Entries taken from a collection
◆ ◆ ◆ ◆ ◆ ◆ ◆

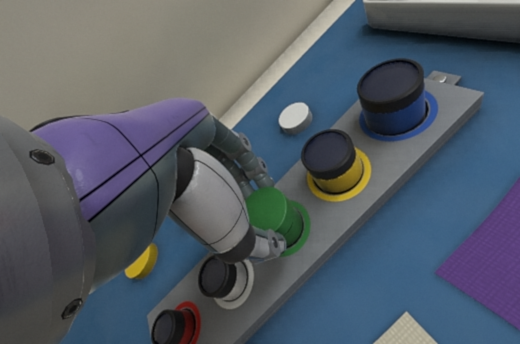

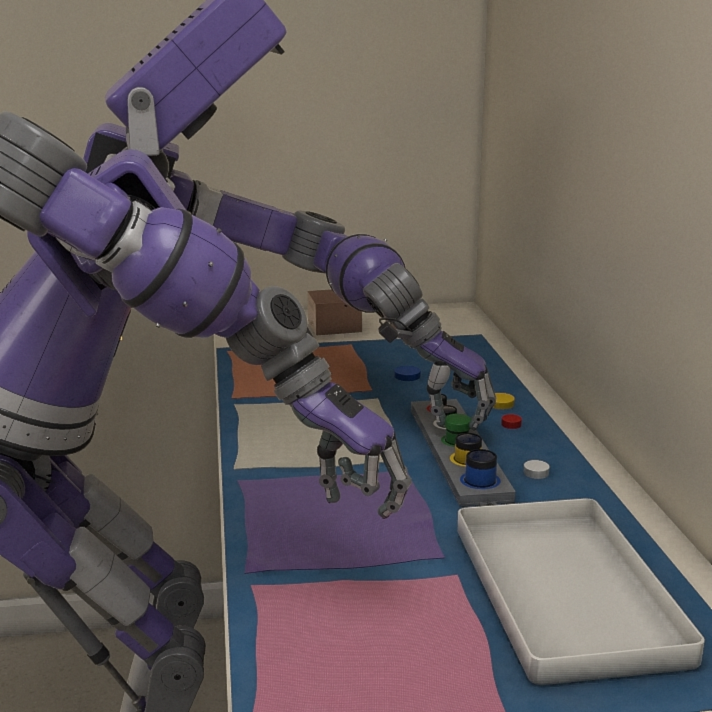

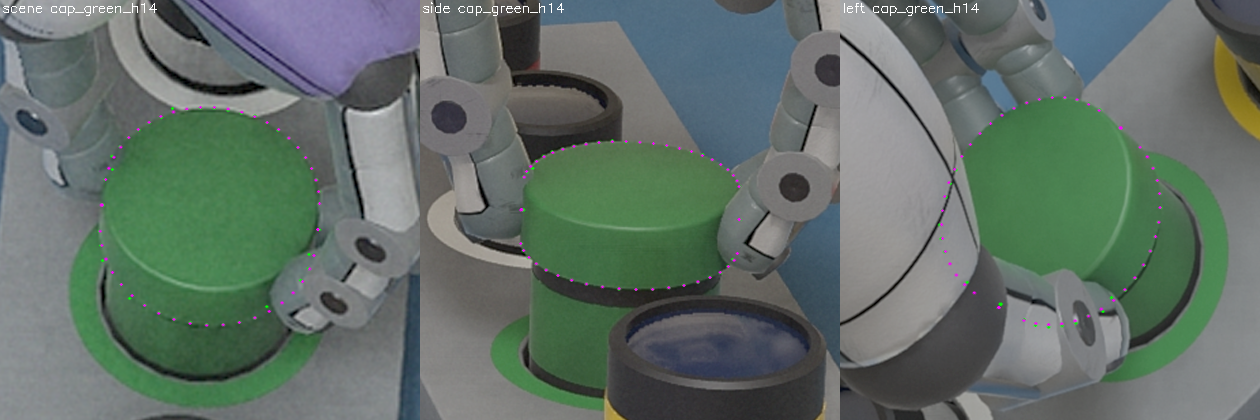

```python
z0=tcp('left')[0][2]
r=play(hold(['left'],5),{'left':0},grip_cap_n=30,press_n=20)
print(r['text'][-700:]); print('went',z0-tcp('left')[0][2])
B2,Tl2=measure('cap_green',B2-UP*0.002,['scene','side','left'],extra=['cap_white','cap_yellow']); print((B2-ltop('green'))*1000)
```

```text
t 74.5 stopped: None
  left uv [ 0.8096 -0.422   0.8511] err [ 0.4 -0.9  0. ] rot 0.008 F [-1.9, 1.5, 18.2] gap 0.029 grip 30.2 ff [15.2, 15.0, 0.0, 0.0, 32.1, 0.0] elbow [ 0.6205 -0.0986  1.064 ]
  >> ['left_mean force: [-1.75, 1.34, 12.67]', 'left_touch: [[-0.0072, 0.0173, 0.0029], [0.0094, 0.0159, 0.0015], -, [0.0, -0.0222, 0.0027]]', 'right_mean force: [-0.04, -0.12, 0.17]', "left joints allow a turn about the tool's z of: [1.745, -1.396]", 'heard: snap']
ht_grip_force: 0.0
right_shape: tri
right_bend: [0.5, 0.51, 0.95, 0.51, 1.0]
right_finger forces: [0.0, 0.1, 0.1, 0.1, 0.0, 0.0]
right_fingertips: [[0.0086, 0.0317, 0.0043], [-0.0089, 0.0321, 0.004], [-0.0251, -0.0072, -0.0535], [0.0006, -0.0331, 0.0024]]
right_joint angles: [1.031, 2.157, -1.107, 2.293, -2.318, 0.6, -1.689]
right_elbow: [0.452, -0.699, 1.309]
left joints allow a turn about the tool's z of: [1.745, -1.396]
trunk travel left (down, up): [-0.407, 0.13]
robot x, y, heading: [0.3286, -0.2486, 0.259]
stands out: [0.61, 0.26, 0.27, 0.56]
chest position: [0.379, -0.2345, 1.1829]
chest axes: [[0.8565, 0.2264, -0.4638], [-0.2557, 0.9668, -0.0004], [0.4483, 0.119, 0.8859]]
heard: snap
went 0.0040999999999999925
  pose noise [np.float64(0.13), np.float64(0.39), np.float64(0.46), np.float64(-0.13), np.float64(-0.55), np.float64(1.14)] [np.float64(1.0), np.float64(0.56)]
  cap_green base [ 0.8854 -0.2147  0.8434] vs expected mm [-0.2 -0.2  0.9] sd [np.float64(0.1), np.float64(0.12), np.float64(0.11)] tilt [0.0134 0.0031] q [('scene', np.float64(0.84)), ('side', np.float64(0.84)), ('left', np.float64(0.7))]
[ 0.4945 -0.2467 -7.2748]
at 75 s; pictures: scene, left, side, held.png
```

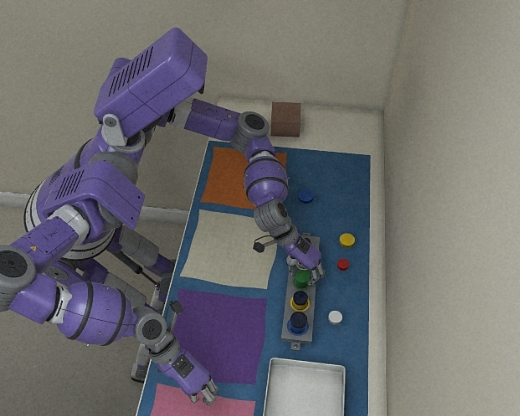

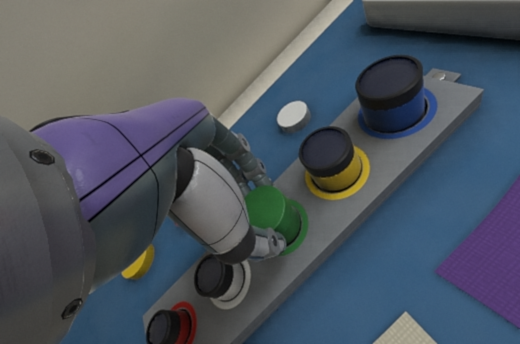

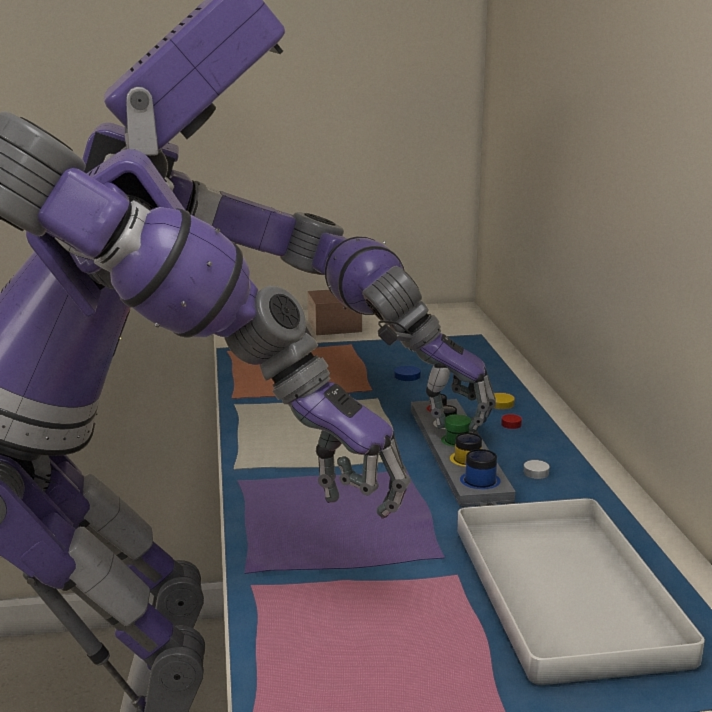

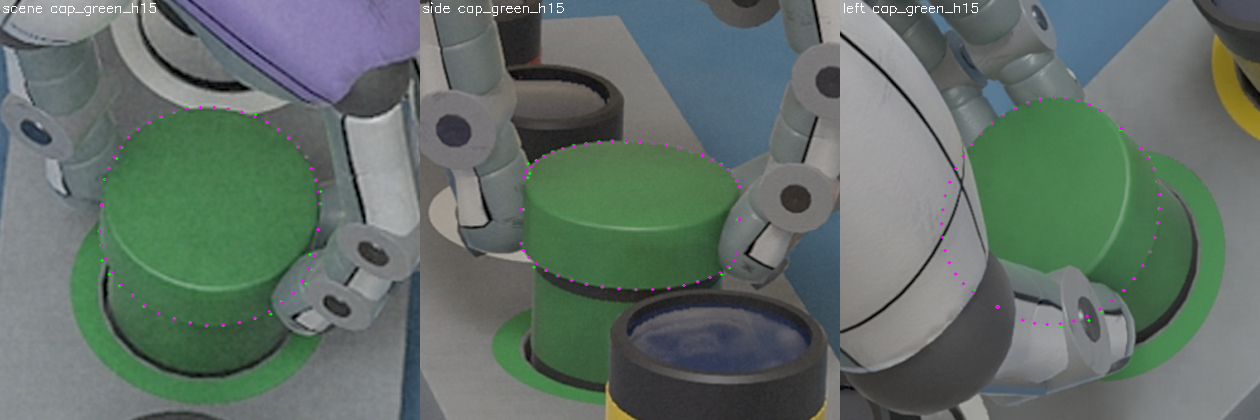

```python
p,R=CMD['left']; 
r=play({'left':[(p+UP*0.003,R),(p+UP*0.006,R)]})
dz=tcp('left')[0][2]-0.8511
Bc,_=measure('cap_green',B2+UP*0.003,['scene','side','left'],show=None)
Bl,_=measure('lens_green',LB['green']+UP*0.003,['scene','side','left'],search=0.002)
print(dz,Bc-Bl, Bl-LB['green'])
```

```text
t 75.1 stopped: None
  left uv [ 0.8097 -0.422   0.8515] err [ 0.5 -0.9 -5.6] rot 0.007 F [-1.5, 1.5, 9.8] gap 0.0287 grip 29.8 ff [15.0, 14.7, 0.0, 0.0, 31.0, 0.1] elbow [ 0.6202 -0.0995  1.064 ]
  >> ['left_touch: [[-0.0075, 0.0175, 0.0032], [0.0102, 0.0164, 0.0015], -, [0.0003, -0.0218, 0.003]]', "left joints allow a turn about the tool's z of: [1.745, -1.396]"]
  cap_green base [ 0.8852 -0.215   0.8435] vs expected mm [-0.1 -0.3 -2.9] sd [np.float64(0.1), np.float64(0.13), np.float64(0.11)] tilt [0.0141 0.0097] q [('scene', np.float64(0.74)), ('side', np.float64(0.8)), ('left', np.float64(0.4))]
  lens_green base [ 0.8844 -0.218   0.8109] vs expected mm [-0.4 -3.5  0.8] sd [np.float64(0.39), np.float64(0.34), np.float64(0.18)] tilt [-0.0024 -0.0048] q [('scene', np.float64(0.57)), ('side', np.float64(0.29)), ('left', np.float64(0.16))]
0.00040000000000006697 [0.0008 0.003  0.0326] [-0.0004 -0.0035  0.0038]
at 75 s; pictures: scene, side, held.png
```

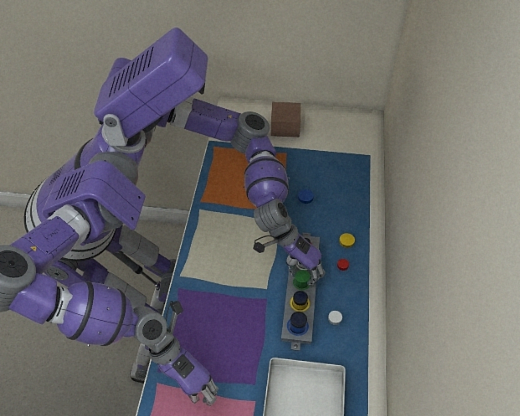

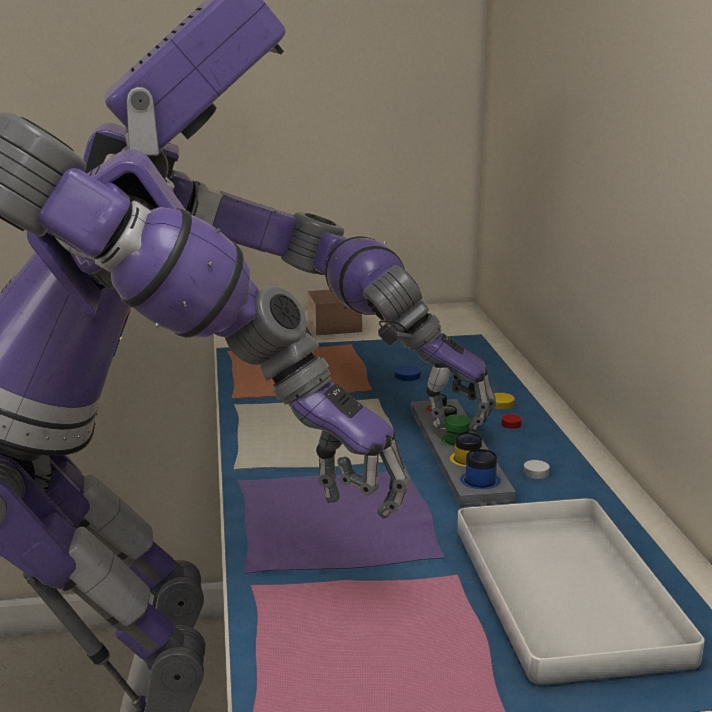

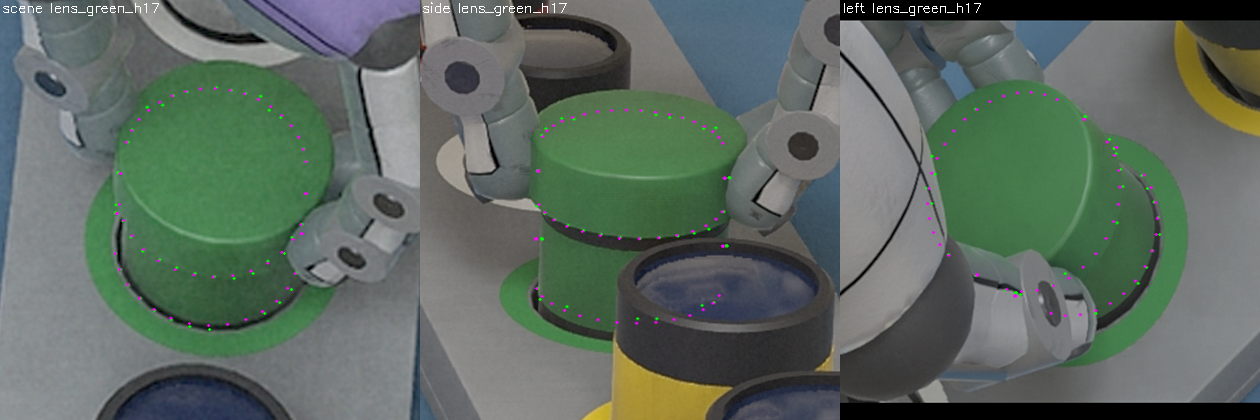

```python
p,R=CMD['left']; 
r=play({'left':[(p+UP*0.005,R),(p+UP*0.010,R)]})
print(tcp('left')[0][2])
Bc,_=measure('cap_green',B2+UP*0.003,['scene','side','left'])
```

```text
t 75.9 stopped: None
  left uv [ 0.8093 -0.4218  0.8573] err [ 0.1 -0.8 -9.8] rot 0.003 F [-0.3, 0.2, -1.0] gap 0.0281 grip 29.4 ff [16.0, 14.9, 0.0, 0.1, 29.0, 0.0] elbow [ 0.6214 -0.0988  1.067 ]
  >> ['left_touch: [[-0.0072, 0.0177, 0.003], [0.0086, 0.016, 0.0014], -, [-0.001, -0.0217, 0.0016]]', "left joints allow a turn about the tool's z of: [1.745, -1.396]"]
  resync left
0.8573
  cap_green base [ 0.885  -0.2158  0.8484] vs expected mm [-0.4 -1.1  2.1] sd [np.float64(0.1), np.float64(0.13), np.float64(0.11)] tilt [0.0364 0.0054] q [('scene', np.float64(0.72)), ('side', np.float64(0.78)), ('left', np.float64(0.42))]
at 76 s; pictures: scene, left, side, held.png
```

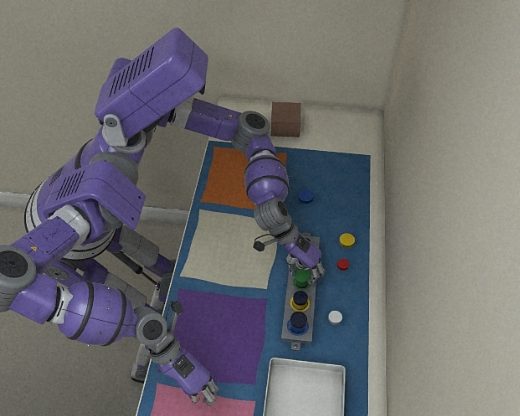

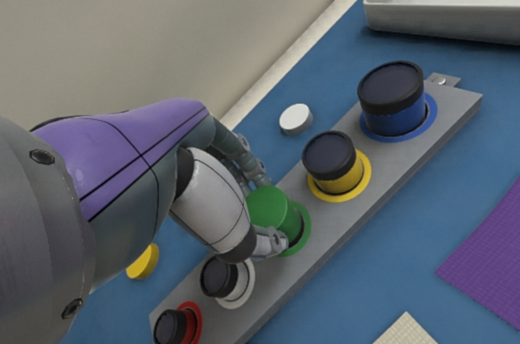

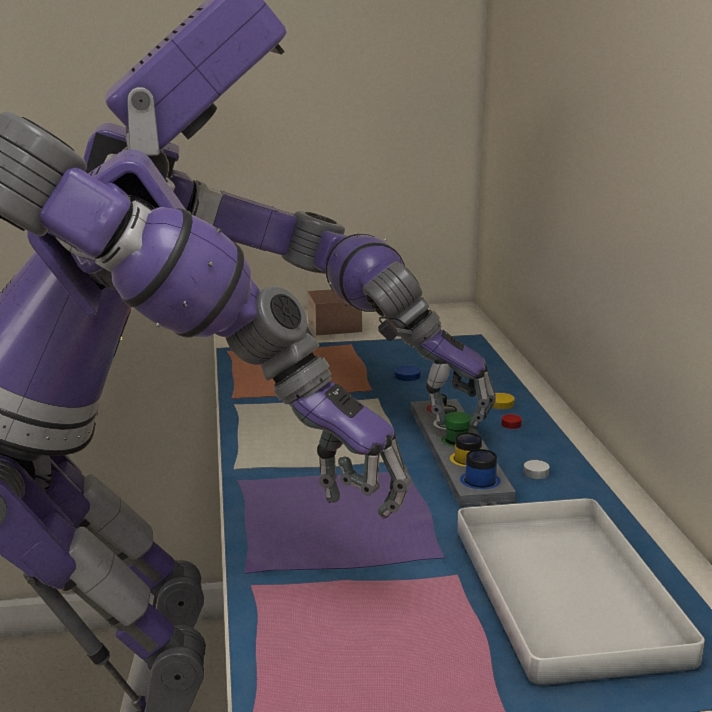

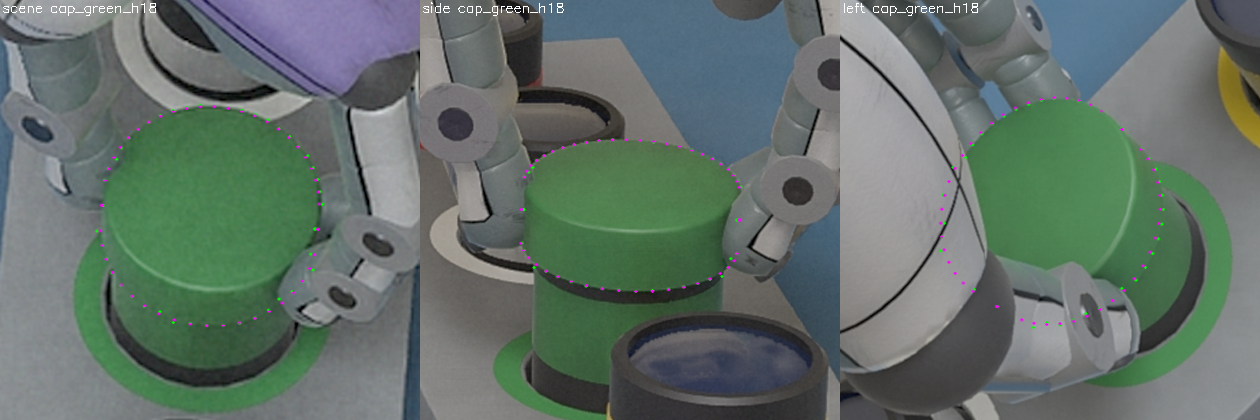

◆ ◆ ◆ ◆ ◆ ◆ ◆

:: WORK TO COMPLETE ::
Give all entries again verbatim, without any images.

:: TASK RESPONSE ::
```python
z0=tcp('left')[0][2]
r=play(hold(['left'],5),{'left':0},grip_cap_n=30,press_n=20)
print(r['text'][-700:]); print('went',z0-tcp('left')[0][2])
B2,Tl2=measure('cap_green',B2-UP*0.002,['scene','side','left'],extra=['cap_white','cap_yellow']); print((B2-ltop('green'))*1000)
```

```text
t 74.5 stopped: None
  left uv [ 0.8096 -0.422   0.8511] err [ 0.4 -0.9  0. ] rot 0.008 F [-1.9, 1.5, 18.2] gap 0.029 grip 30.2 ff [15.2, 15.0, 0.0, 0.0, 32.1, 0.0] elbow [ 0.6205 -0.0986  1.064 ]
  >> ['left_mean force: [-1.75, 1.34, 12.67]', 'left_touch: [[-0.0072, 0.0173, 0.0029], [0.0094, 0.0159, 0.0015], -, [0.0, -0.0222, 0.0027]]', 'right_mean force: [-0.04, -0.12, 0.17]', "left joints allow a turn about the tool's z of: [1.745, -1.396]", 'heard: snap']
ht_grip_force: 0.0
right_shape: tri
right_bend: [0.5, 0.51, 0.95, 0.51, 1.0]
right_finger forces: [0.0, 0.1, 0.1, 0.1, 0.0, 0.0]
right_fingertips: [[0.0086, 0.0317, 0.0043], [-0.0089, 0.0321, 0.004], [-0.0251, -0.0072, -0.0535], [0.0006, -0.0331, 0.0024]]
right_joint angles: [1.031, 2.157, -1.107, 2.293, -2.318, 0.6, -1.689]
right_elbow: [0.452, -0.699, 1.309]
left joints allow a turn about the tool's z of: [1.745, -1.396]
trunk travel left (down, up): [-0.407, 0.13]
robot x, y, heading: [0.3286, -0.2486, 0.259]
stands out: [0.61, 0.26, 0.27, 0.56]
chest position: [0.379, -0.2345, 1.1829]
chest axes: [[0.8565, 0.2264, -0.4638], [-0.2557, 0.9668, -0.0004], [0.4483, 0.119, 0.8859]]
heard: snap
went 0.0040999999999999925
  pose noise [np.float64(0.13), np.float64(0.39), np.float64(0.46), np.float64(-0.13), np.float64(-0.55), np.float64(1.14)] [np.float64(1.0), np.float64(0.56)]
  cap_green base [ 0.8854 -0.2147  0.8434] vs expected mm [-0.2 -0.2  0.9] sd [np.float64(0.1), np.float64(0.12), np.float64(0.11)] tilt [0.0134 0.0031] q [('scene', np.float64(0.84)), ('side', np.float64(0.84)), ('left', np.float64(0.7))]
[ 0.4945 -0.2467 -7.2748]
at 75 s; pictures: scene, left, side, held.png
```





```python
p,R=CMD['left']; 
r=play({'left':[(p+UP*0.003,R),(p+UP*0.006,R)]})
dz=tcp('left')[0][2]-0.8511
Bc,_=measure('cap_green',B2+UP*0.003,['scene','side','left'],show=None)
Bl,_=measure('lens_green',LB['green']+UP*0.003,['scene','side','left'],search=0.002)
print(dz,Bc-Bl, Bl-LB['green'])
```

```text
t 75.1 stopped: None
  left uv [ 0.8097 -0.422   0.8515] err [ 0.5 -0.9 -5.6] rot 0.007 F [-1.5, 1.5, 9.8] gap 0.0287 grip 29.8 ff [15.0, 14.7, 0.0, 0.0, 31.0, 0.1] elbow [ 0.6202 -0.0995  1.064 ]
  >> ['left_touch: [[-0.0075, 0.0175, 0.0032], [0.0102, 0.0164, 0.0015], -, [0.0003, -0.0218, 0.003]]', "left joints allow a turn about the tool's z of: [1.745, -1.396]"]
  cap_green base [ 0.8852 -0.215   0.8435] vs expected mm [-0.1 -0.3 -2.9] sd [np.float64(0.1), np.float64(0.13), np.float64(0.11)] tilt [0.0141 0.0097] q [('scene', np.float64(0.74)), ('side', np.float64(0.8)), ('left', np.float64(0.4))]
  lens_green base [ 0.8844 -0.218   0.8109] vs expected mm [-0.4 -3.5  0.8] sd [np.float64(0.39), np.float64(0.34), np.float64(0.18)] tilt [-0.0024 -0.0048] q [('scene', np.float64(0.57)), ('side', np.float64(0.29)), ('left', np.float64(0.16))]
0.00040000000000006697 [0.0008 0.003  0.0326] [-0.0004 -0.0035  0.0038]
at 75 s; pictures: scene, side, held.png
```




```python
p,R=CMD['left']; 
r=play({'left':[(p+UP*0.005,R),(p+UP*0.010,R)]})
print(tcp('left')[0][2])
Bc,_=measure('cap_green',B2+UP*0.003,['scene','side','left'])
```

```text
t 75.9 stopped: None
  left uv [ 0.8093 -0.4218  0.8573] err [ 0.1 -0.8 -9.8] rot 0.003 F [-0.3, 0.2, -1.0] gap 0.0281 grip 29.4 ff [16.0, 14.9, 0.0, 0.1, 29.0, 0.0] elbow [ 0.6214 -0.0988  1.067 ]
  >> ['left_touch: [[-0.0072, 0.0177, 0.003], [0.0086, 0.016, 0.0014], -, [-0.001, -0.0217, 0.0016]]', "left joints allow a turn about the tool's z of: [1.745, -1.396]"]
  resync left
0.8573
  cap_green base [ 0.885  -0.2158  0.8484] vs expected mm [-0.4 -1.1  2.1] sd [np.float64(0.1), np.float64(0.13), np.float64(0.11)] tilt [0.0364 0.0054] q [('scene', np.float64(0.72)), ('side', np.float64(0.78)), ('left', np.float64(0.42))]
at 76 s; pictures: scene, left, side, held.png
```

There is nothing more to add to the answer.